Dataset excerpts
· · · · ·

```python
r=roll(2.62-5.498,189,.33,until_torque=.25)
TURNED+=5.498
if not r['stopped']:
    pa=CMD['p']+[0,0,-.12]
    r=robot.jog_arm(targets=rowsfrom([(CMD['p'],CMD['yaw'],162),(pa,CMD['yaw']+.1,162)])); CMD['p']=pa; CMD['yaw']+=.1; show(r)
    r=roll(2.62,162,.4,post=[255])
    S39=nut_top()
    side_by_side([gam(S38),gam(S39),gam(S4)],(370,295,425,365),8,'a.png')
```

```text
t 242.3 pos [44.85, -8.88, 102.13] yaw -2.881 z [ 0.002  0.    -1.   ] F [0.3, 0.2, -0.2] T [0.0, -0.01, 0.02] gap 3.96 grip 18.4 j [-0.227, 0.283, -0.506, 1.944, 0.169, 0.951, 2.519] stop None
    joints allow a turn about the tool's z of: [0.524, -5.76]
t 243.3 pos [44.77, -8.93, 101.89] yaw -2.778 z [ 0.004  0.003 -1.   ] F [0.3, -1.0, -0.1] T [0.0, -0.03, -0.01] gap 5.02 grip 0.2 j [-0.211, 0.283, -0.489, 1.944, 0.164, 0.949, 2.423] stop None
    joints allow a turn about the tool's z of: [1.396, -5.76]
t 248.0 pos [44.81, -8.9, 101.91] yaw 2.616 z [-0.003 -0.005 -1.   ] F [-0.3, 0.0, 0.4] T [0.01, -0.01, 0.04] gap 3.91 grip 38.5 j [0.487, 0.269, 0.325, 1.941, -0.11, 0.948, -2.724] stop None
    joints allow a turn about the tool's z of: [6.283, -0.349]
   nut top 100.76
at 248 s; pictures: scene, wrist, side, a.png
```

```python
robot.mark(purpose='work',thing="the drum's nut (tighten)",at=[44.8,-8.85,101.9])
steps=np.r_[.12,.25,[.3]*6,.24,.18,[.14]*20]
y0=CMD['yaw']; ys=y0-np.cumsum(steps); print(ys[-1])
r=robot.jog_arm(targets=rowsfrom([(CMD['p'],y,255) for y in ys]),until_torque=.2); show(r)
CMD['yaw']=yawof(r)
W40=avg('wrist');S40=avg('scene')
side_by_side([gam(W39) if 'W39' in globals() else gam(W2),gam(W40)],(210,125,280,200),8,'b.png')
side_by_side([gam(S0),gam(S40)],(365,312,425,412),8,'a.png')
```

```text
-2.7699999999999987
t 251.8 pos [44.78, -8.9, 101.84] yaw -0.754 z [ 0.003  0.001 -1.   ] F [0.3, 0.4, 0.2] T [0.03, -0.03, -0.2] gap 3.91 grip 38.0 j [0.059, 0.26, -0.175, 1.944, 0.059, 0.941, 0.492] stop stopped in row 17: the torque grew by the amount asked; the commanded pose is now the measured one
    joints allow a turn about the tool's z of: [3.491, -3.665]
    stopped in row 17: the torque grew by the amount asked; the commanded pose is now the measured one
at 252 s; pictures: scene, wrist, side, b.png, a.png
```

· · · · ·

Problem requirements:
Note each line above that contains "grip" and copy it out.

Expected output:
t 242.3 pos [44.85, -8.88, 102.13] yaw -2.881 z [ 0.002  0.    -1.   ] F [0.3, 0.2, -0.2] T [0.0, -0.01, 0.02] gap 3.96 grip 18.4 j [-0.227, 0.283, -0.506, 1.944, 0.169, 0.951, 2.519] stop None
t 243.3 pos [44.77, -8.93, 101.89] yaw -2.778 z [ 0.004  0.003 -1.   ] F [0.3, -1.0, -0.1] T [0.0, -0.03, -0.01] gap 5.02 grip 0.2 j [-0.211, 0.283, -0.489, 1.944, 0.164, 0.949, 2.423] stop None
t 248.0 pos [44.81, -8.9, 101.91] yaw 2.616 z [-0.003 -0.005 -1.   ] F [-0.3, 0.0, 0.4] T [0.01, -0.01, 0.04] gap 3.91 grip 38.5 j [0.487, 0.269, 0.325, 1.941, -0.11, 0.948, -2.724] stop None
t 251.8 pos [44.78, -8.9, 101.84] yaw -0.754 z [ 0.003  0.001 -1.   ] F [0.3, 0.4, 0.2] T [0.03, -0.03, -0.2] gap 3.91 grip 38.0 j [0.059, 0.26, -0.175, 1.944, 0.059, 0.941, 0.492] stop stopped in row 17: the torque grew by the amount asked; the commanded pose is now the measured one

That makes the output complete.